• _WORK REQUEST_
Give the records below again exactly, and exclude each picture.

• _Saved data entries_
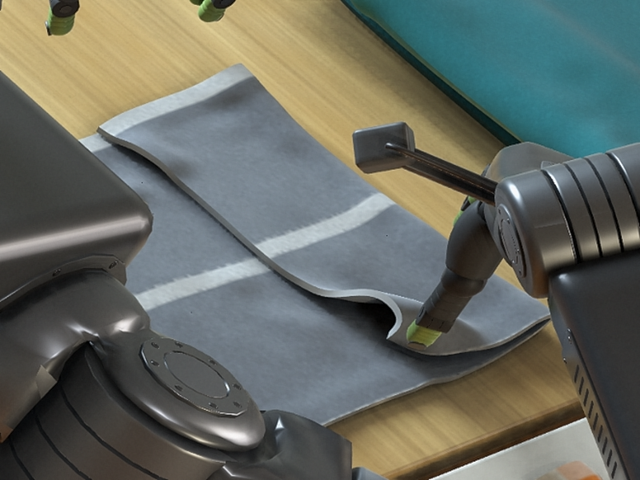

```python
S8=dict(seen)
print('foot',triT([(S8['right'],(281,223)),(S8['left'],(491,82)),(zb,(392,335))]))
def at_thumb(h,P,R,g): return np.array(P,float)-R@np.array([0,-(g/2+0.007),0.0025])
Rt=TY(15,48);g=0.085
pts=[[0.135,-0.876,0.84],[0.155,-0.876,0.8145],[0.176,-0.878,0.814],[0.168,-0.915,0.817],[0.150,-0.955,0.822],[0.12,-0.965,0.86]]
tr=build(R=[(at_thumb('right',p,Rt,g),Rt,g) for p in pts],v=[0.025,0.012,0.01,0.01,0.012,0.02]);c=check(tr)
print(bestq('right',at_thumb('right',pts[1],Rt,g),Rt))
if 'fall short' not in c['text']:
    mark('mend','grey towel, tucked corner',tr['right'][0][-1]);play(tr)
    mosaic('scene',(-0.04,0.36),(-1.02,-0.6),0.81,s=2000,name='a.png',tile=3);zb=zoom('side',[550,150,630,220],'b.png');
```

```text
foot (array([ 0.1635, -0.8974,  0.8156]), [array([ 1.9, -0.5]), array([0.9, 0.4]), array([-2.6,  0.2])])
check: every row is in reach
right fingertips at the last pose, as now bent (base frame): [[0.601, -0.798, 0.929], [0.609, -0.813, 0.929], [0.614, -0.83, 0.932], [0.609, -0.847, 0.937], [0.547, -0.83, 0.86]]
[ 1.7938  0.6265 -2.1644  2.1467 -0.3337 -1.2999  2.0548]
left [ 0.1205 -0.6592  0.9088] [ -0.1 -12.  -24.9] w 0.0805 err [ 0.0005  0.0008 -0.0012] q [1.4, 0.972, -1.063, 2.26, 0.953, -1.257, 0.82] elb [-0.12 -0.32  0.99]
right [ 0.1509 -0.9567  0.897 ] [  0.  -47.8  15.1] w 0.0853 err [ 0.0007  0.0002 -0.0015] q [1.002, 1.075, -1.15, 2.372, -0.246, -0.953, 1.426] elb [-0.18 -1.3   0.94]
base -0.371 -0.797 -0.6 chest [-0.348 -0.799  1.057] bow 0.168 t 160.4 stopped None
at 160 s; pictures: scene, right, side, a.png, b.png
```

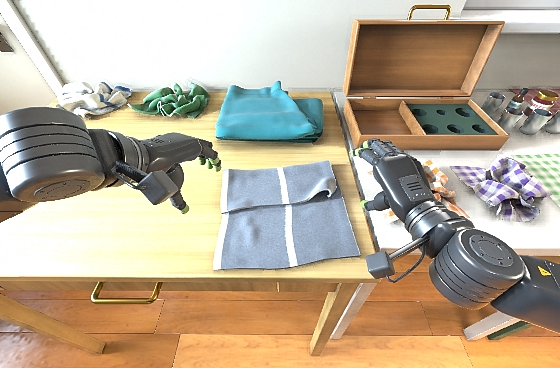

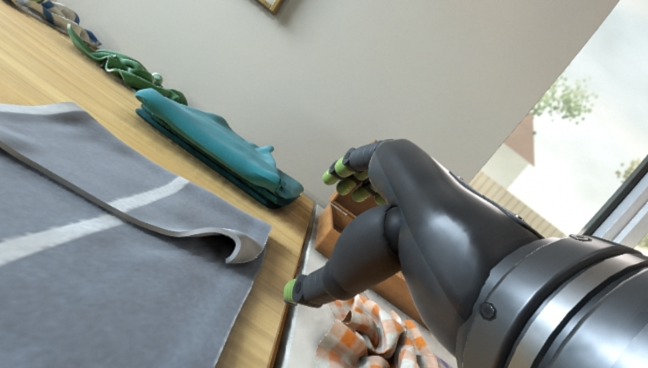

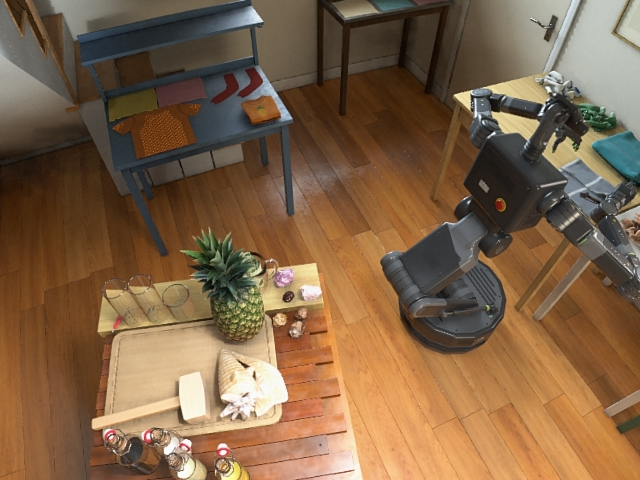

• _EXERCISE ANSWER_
```python
S8=dict(seen)
print('foot',triT([(S8['right'],(281,223)),(S8['left'],(491,82)),(zb,(392,335))]))
def at_thumb(h,P,R,g): return np.array(P,float)-R@np.array([0,-(g/2+0.007),0.0025])
Rt=TY(15,48);g=0.085
pts=[[0.135,-0.876,0.84],[0.155,-0.876,0.8145],[0.176,-0.878,0.814],[0.168,-0.915,0.817],[0.150,-0.955,0.822],[0.12,-0.965,0.86]]
tr=build(R=[(at_thumb('right',p,Rt,g),Rt,g) for p in pts],v=[0.025,0.012,0.01,0.01,0.012,0.02]);c=check(tr)
print(bestq('right',at_thumb('right',pts[1],Rt,g),Rt))
if 'fall short' not in c['text']:
    mark('mend','grey towel, tucked corner',tr['right'][0][-1]);play(tr)
    mosaic('scene',(-0.04,0.36),(-1.02,-0.6),0.81,s=2000,name='a.png',tile=3);zb=zoom('side',[550,150,630,220],'b.png');
```

```text
foot (array([ 0.1635, -0.8974,  0.8156]), [array([ 1.9, -0.5]), array([0.9, 0.4]), array([-2.6,  0.2])])
check: every row is in reach
right fingertips at the last pose, as now bent (base frame): [[0.601, -0.798, 0.929], [0.609, -0.813, 0.929], [0.614, -0.83, 0.932], [0.609, -0.847, 0.937], [0.547, -0.83, 0.86]]
[ 1.7938  0.6265 -2.1644  2.1467 -0.3337 -1.2999  2.0548]
left [ 0.1205 -0.6592  0.9088] [ -0.1 -12.  -24.9] w 0.0805 err [ 0.0005  0.0008 -0.0012] q [1.4, 0.972, -1.063, 2.26, 0.953, -1.257, 0.82] elb [-0.12 -0.32  0.99]
right [ 0.1509 -0.9567  0.897 ] [  0.  -47.8  15.1] w 0.0853 err [ 0.0007  0.0002 -0.0015] q [1.002, 1.075, -1.15, 2.372, -0.246, -0.953, 1.426] elb [-0.18 -1.3   0.94]
base -0.371 -0.797 -0.6 chest [-0.348 -0.799  1.057] bow 0.168 t 160.4 stopped None
at 160 s; pictures: scene, right, side, a.png, b.png
```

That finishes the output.